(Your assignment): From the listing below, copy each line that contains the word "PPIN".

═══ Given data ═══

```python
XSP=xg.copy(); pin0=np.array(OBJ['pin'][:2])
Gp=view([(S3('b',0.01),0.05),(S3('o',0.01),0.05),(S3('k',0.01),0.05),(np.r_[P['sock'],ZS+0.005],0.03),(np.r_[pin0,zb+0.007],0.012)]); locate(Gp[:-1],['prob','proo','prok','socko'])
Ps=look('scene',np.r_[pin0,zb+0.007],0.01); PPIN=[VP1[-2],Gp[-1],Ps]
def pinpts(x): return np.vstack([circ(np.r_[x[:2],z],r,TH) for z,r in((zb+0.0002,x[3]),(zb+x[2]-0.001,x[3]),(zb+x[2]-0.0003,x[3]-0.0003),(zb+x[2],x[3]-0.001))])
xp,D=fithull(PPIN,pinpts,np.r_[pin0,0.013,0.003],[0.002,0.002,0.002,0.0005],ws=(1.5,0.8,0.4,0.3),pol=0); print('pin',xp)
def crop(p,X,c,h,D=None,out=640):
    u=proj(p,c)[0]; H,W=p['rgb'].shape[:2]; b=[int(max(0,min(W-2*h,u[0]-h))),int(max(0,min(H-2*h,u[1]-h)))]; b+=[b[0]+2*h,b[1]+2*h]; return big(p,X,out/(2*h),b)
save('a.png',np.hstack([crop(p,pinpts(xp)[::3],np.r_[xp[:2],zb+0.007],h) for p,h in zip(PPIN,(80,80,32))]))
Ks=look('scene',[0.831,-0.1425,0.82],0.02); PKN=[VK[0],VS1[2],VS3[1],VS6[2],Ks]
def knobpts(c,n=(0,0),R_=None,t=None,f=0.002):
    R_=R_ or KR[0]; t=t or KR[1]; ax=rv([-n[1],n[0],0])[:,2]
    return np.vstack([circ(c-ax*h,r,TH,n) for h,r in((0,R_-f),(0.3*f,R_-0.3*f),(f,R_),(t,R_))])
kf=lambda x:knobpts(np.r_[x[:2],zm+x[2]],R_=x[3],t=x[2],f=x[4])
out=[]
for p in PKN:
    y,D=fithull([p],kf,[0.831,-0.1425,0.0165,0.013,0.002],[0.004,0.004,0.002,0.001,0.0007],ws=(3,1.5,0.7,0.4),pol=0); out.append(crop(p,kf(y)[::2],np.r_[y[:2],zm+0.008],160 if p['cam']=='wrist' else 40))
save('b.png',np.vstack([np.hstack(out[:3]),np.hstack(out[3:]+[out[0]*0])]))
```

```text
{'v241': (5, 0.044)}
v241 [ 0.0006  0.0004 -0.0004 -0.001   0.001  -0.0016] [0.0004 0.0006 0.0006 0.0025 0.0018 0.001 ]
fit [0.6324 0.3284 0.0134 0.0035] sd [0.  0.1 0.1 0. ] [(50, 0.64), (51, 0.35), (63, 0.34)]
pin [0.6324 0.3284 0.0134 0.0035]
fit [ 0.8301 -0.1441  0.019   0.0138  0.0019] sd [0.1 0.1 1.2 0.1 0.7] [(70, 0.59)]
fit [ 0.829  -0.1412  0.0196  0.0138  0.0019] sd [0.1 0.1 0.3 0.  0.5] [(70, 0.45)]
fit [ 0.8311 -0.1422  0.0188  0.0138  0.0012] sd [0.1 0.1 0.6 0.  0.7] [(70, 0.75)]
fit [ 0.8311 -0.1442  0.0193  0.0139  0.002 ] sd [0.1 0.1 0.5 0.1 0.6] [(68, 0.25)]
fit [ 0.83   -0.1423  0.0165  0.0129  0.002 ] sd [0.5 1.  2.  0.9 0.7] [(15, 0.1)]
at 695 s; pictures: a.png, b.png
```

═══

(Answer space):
Ps=look('scene',np.r_[pin0,zb+0.007],0.01); PPIN=[VP1[-2],Gp[-1],Ps]
xp,D=fithull(PPIN,pinpts,np.r_[pin0,0.013,0.003],[0.002,0.002,0.002,0.0005],ws=(1.5,0.8,0.4,0.3),pol=0); print('pin',xp)
save('a.png',np.hstack([crop(p,pinpts(xp)[::3],np.r_[xp[:2],zb+0.007],h) for p,h in zip(PPIN,(80,80,32))]))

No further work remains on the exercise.